Repérez les postes excédentaires puis les postes déficitaires, et demandez-vous à chaque fois quel type de compétitivité — ou quelle dotation factorielle — est en jeu.
Correction
Réponse attendue : la France est excédentaire sur un petit nombre de postes. Le premier est celui des matériels de transport, avec un excédent de 10 537 millions d'euros ; les douanes soulignent que le rebond des exportations en 2025 est principalement dû aux livraisons de produits aéronautiques. Viennent ensuite les industries agroalimentaires (+ 537 millions) et l'édition, la communication et les objets d'art (+ 35 millions). L'excédent agroalimentaire s'est effondré : ajouté au solde agricole (− 271 millions), il ne laisse plus qu'un excédent agricole et agroalimentaire de 266 millions d'euros, un niveau que les douanes qualifient de plus bas historique depuis au moins l'an 2000. Ces spécialisations reposent d'abord sur la compétitivité hors-prix : technologie, qualité, réputation et appellations d'origine.

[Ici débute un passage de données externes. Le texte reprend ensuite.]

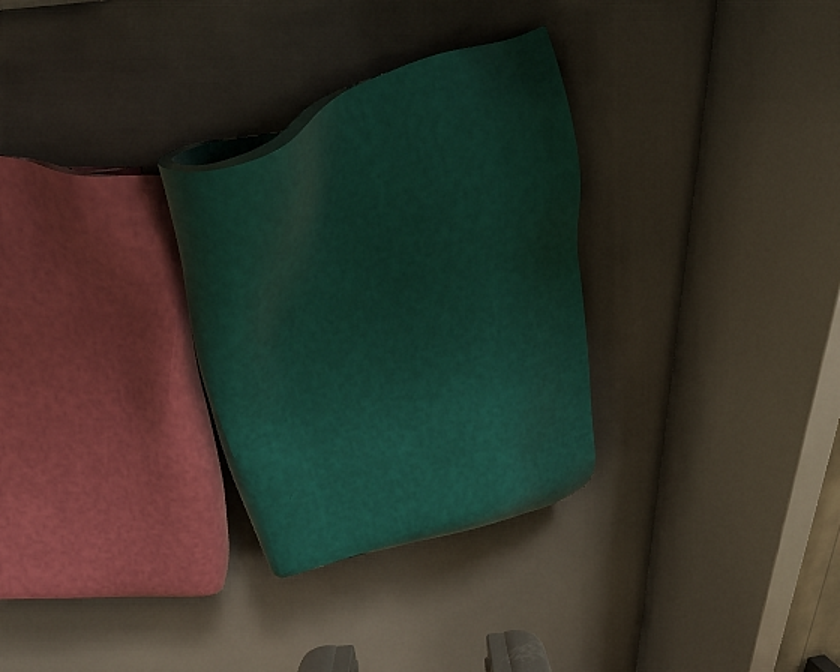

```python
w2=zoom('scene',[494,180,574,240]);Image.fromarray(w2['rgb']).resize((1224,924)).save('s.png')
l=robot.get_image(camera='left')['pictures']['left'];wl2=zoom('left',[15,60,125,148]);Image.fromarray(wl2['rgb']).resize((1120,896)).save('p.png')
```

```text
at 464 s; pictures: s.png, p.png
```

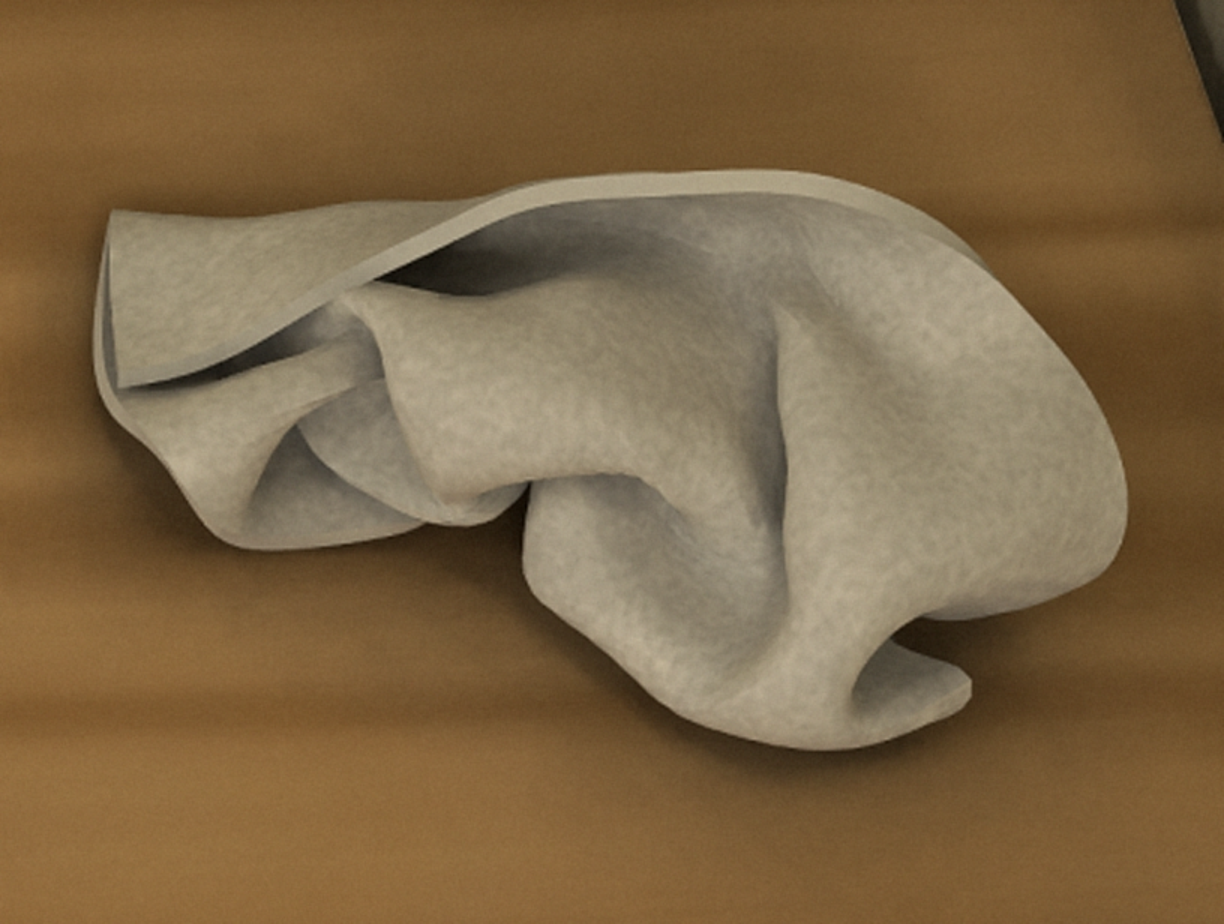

À l'inverse, les déficits sont massifs et de deux natures différentes. Celui des équipements mécaniques, électriques, électroniques et informatiques (− 33 868 millions) et celui des « autres produits industriels » (− 21 638 millions, qui regroupent notamment la chimie, la pharmacie, le textile et la métallurgie) traduisent une perte de compétitivité de l'industrie française face à ses concurrents. Le déficit énergétique, lui, cumule 12 058 millions pour les produits pétroliers raffinés et 30 406 millions pour les hydrocarbures naturels et les produits extractifs, soit 42 464 millions : il ne traduit pas un défaut de compétitivité des entreprises mais l'absence de ressources fossiles sur le territoire, c'est-à-dire une dotation factorielle.
On remarquera enfin que même les produits agricoles sont devenus déficitaires (− 271 millions) : depuis l'an 2000, cela n'était arrivé qu'une seule fois, et de façon très modérée, en 2017.
Une bonne réponse distingue ces deux origines très différentes du déficit et cite au moins deux données chiffrées.